Roberto Trostli has been active in Waldorf education since 1981 as a class teacher, high school teacher, adult educator, author, and lecturer. He received his BA from Columbia University and his MA from the University of Cambridge, England. After working as a violinmaker, Roberto taught for ten years at the Rudolf Steiner School in New York City, the school he also attended as a child. Later, he moved to Hadley, Massachusetts, where he worked for eighteen years, first as a class teacher of graded 1 to 8, and then as the founder and director of the Hartsbrook High School. In 2009, Roberto moved to Richmond, Virginia, where he resumed class teaching at Richmond Waldorf School. Roberto also worked as a pedagogical consultant and lectured and offered workshops internationally. He was co-director of the part-time teacher training in Sunbridge College in New York, and served as Director of the Waldorf Research Institute.
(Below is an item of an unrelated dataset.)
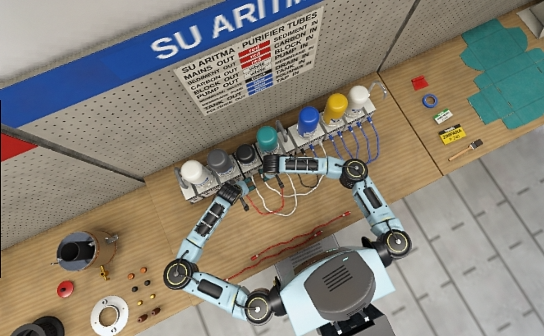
Roberto was a member of the Pedagogical Section Council for ten years and helped restructure the Association of Waldorf Schools of North America (AWSNA). Roberto's written works include numerous articles and plays. In addition to this volume, he edited Teaching Language Arts in the Waldorf School (2004) and Creating a Circle of Collaborative Spiritual Leadership (2014), and has written a book about the college of teachers in Waldorf schools. Early in his career, Roberto became interested in teaching science and wrote Physics is Fun!—revised and reissued as Physics the Waldorf Way (2016).